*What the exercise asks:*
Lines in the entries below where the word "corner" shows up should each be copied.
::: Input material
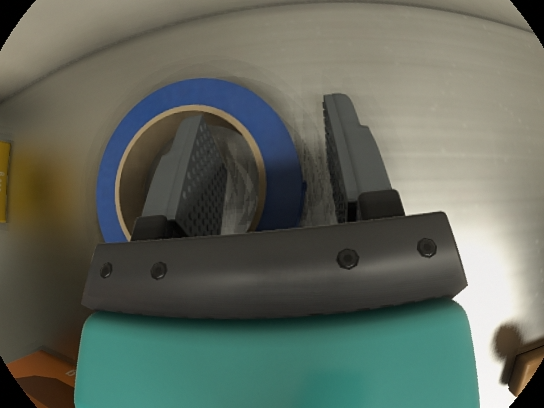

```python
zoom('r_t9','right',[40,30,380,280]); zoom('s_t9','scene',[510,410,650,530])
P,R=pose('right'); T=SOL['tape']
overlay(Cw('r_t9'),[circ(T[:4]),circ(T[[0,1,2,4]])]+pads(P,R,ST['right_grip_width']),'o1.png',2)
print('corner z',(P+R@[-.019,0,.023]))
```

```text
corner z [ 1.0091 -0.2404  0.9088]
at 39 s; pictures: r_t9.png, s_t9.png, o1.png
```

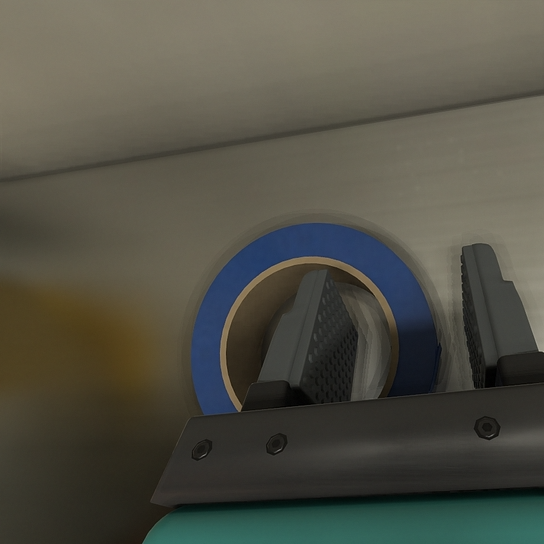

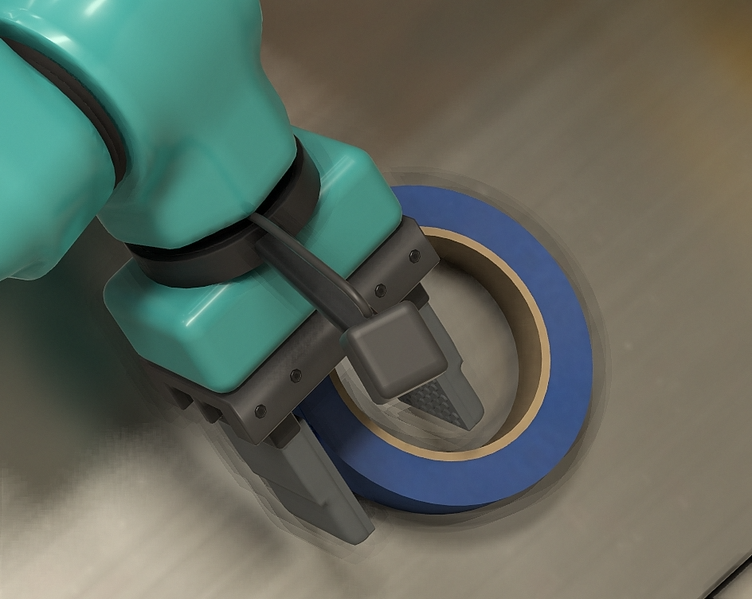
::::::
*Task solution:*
print('corner z',(P+R@[-.019,0,.023]))
corner z [ 1.0091 -0.2404  0.9088]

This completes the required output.